Fourier fitting with gnuplot

gnuplot can be used to fit a fourier series to a series of data points. In my case it was an observation log for the star BE Lyncis from the Bossom Observatory, curtsey of Geir Klingenberg.

Firstly one needs to define a time function t(x) such that as x progresses from its minimum value to its maximum value t(x) ranges from 0 to 2PI. In my case minimum value of x was 2453416.20172 and maximum value was 2453416.42447. So my t(x) was constructed as follows:

t(x)=(x-2453416.20172)/0.22275*2*pi

We now need to define a fourier series, f(x). It takes the generic form of:

f(t)=c+a0*cos(t)+a1*sin(t)+a2*cos(2*t)+a3*sin(2*t)+ ...+{a#*cos((#+1)*t)+a(#+1)*sin((#+1)*t)}

Where #=0,1,2,3... infinity, and is the degree of the fourier series. Now we can use gnuplot's fit function to determine the values of all co-efficients and the constant c:

fit f(t(x)) 'be_lyn-2005.txt' using 1:2 via c,a0,a1,a2,...,a#,a(#+1)
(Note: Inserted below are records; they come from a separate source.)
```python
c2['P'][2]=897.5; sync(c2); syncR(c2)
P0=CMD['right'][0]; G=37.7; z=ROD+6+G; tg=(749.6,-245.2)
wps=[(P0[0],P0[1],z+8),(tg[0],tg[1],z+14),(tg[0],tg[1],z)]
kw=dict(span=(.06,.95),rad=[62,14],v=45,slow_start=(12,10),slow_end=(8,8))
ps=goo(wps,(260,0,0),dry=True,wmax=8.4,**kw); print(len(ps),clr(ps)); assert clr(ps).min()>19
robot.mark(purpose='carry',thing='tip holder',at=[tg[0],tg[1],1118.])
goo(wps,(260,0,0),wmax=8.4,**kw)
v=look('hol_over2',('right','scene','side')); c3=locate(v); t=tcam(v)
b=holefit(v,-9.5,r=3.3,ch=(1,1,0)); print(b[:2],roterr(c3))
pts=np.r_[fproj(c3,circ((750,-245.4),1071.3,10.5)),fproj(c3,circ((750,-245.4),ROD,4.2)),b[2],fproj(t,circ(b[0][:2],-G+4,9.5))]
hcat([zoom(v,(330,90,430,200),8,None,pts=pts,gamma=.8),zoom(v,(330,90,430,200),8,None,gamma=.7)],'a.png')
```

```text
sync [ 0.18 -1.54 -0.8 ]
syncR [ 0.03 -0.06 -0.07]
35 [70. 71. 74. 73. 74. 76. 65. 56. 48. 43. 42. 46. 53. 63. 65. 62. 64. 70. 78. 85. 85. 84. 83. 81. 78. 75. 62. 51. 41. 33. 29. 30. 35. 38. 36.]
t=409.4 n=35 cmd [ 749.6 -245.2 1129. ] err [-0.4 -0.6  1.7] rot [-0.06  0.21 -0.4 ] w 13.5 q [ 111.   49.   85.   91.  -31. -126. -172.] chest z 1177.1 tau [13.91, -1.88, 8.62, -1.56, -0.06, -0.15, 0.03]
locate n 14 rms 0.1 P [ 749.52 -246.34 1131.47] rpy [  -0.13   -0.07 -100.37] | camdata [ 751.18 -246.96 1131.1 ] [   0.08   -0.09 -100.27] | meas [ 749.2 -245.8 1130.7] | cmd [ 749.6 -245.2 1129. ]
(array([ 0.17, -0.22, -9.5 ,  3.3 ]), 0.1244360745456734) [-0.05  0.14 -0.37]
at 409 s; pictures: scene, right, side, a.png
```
A quick explanation: we are trying to fit f(t) where t=t(x) using data from the file be_lyn-2005.txt with data from the first and second column. The order of 1:2 is significant as it is in the form of x:y. Thus 2:1 means the first column is y value, second column is x value. (This is from experience, if any one knows better, tell me!)

Co-efficient values and the constant will be computed and shown, along with various statistic data. An plot of the fourier series and the observed data is shown below.

The plain text file be_lyn-2005.txt has 3 columns: JD, instrumental magnitude, and error estimate, the later of which was not used.